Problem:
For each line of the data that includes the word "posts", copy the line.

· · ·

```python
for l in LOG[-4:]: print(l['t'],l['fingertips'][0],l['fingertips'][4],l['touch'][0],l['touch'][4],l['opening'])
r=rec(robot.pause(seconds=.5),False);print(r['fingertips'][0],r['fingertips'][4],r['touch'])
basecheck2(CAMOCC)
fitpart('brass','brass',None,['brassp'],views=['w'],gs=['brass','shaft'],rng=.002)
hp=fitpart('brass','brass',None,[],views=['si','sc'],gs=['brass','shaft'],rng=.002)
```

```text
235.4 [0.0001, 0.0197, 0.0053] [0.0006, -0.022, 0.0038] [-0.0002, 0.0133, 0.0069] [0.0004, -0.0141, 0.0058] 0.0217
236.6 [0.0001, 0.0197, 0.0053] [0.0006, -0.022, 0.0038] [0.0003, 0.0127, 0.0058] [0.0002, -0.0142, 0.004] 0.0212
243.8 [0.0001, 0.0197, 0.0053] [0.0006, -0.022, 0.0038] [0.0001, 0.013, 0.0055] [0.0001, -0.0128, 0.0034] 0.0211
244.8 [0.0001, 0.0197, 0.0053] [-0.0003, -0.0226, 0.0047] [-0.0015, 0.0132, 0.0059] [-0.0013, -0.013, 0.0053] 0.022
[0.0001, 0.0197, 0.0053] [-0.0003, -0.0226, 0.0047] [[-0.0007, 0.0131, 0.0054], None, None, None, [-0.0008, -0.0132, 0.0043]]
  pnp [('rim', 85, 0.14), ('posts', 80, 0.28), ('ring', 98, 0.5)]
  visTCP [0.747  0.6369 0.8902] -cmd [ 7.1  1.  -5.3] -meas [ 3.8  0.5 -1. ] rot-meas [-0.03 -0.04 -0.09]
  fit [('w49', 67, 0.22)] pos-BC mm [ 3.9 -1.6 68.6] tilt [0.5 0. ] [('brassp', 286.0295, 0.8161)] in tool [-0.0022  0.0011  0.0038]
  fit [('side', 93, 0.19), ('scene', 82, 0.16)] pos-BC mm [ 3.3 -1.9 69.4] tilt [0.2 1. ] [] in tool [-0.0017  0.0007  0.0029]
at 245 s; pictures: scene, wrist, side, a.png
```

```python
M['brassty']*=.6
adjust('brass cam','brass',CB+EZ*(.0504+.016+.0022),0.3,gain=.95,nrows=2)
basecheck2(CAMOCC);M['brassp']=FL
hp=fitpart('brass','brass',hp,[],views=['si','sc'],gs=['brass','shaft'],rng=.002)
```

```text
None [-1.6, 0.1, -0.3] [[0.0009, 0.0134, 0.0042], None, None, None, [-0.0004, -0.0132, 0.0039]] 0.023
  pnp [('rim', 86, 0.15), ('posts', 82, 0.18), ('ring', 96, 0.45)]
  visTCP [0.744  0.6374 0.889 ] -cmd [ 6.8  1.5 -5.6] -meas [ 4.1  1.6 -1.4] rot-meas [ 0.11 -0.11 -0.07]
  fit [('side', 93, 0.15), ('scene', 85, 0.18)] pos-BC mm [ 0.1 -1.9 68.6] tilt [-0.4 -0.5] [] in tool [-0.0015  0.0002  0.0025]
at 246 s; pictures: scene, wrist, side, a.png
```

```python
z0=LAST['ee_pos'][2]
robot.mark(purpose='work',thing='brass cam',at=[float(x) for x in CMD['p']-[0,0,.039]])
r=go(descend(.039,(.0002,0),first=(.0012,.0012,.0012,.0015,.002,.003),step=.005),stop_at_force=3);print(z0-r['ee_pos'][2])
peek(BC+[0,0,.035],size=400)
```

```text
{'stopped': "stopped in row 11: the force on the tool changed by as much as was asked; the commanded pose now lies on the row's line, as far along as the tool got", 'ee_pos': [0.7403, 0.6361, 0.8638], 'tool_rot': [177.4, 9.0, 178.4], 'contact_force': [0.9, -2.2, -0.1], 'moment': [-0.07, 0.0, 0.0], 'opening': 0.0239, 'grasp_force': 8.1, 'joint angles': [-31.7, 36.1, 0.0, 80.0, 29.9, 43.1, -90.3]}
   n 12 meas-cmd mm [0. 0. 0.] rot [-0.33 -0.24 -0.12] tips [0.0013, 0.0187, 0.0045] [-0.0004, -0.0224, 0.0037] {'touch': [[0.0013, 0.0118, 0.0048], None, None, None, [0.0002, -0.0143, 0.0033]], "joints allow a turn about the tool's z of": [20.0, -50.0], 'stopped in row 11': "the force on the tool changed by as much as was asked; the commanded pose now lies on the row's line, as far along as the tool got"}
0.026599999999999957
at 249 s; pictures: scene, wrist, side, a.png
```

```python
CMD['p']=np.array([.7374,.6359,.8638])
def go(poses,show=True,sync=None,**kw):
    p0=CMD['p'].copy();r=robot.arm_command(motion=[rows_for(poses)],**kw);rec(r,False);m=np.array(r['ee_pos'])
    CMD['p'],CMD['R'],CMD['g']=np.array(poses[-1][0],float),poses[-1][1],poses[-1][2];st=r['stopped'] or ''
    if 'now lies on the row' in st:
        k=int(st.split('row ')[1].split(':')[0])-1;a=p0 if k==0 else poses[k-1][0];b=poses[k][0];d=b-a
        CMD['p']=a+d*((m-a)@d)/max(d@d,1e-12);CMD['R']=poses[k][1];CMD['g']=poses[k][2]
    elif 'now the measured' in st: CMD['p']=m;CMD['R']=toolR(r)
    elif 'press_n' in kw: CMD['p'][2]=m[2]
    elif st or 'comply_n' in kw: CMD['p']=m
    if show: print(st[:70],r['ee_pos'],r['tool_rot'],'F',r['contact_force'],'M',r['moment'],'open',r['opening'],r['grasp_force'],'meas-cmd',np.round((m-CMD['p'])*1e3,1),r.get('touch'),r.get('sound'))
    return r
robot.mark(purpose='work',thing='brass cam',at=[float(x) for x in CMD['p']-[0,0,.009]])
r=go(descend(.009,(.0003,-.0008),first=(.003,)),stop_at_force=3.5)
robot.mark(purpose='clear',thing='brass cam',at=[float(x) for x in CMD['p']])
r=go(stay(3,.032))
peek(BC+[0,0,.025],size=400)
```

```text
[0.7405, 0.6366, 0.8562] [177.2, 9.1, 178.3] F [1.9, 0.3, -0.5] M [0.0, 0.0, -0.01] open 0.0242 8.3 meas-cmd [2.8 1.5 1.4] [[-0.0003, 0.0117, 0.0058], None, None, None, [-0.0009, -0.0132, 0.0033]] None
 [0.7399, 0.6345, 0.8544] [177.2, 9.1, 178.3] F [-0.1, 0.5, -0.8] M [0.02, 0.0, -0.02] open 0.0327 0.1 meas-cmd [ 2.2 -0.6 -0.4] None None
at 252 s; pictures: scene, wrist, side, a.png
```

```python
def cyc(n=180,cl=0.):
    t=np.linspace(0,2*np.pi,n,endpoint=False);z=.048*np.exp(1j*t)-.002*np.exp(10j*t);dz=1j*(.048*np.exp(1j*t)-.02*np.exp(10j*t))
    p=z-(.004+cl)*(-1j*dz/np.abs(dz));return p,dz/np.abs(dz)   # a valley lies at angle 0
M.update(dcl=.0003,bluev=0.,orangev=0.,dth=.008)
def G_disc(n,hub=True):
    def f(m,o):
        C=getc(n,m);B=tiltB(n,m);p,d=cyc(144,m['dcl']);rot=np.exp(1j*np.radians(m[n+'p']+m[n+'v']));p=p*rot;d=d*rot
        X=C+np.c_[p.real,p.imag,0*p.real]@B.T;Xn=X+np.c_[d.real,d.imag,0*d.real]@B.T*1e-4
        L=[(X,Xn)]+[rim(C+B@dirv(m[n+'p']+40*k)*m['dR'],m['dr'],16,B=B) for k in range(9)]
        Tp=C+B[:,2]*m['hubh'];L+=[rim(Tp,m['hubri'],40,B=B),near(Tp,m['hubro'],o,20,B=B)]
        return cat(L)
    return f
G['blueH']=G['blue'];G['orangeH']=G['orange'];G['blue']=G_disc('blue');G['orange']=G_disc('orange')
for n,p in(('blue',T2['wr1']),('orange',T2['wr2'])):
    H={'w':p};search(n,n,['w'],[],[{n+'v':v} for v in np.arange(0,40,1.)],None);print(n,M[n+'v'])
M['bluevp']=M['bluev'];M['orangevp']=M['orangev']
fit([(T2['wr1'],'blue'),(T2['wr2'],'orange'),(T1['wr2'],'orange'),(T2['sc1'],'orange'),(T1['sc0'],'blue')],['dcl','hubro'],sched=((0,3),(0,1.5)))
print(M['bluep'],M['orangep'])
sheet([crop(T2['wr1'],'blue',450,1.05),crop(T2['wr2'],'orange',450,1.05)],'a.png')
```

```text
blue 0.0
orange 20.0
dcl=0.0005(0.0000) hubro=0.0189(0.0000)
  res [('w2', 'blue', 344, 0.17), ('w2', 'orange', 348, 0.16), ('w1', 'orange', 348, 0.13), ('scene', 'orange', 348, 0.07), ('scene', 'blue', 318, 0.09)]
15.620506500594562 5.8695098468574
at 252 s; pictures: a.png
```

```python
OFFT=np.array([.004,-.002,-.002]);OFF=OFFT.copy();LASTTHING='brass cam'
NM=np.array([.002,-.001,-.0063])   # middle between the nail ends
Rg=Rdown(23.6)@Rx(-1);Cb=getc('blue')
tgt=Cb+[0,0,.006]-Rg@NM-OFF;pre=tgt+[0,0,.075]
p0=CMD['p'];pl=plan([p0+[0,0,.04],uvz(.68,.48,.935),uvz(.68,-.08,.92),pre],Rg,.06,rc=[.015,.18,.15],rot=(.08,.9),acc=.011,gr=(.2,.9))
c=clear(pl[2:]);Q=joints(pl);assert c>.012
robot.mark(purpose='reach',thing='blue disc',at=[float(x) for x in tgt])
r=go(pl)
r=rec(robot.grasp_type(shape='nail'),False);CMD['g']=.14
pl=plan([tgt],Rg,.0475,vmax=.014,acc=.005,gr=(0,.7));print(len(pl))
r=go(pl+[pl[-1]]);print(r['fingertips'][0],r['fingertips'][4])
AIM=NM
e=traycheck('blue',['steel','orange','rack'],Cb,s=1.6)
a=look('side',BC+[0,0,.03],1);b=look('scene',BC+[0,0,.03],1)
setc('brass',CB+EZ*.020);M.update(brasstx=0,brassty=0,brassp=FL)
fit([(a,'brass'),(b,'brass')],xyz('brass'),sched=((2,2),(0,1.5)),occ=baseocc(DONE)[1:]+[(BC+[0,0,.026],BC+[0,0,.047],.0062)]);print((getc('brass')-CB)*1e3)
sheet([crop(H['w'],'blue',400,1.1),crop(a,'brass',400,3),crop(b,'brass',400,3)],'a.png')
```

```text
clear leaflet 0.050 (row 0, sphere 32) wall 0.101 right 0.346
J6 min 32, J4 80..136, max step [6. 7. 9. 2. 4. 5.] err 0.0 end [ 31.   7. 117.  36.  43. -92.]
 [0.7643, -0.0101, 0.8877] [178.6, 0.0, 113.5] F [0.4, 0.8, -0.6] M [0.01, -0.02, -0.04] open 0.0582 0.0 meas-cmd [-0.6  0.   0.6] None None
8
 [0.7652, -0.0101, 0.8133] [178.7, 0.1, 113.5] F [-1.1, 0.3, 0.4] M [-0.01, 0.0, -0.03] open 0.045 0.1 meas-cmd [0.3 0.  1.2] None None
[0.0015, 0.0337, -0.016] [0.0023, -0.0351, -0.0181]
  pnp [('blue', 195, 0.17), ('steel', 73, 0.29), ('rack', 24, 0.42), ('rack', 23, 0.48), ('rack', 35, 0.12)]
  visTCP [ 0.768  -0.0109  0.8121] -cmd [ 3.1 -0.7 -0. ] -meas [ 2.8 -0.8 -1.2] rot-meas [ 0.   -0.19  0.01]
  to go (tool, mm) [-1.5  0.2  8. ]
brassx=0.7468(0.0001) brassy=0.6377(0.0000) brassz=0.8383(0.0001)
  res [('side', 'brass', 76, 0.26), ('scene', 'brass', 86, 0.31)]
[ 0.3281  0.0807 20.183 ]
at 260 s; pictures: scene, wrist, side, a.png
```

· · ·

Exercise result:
  pnp [('rim', 85, 0.14), ('posts', 80, 0.28), ('ring', 98, 0.5)]
  pnp [('rim', 86, 0.15), ('posts', 82, 0.18), ('ring', 96, 0.45)]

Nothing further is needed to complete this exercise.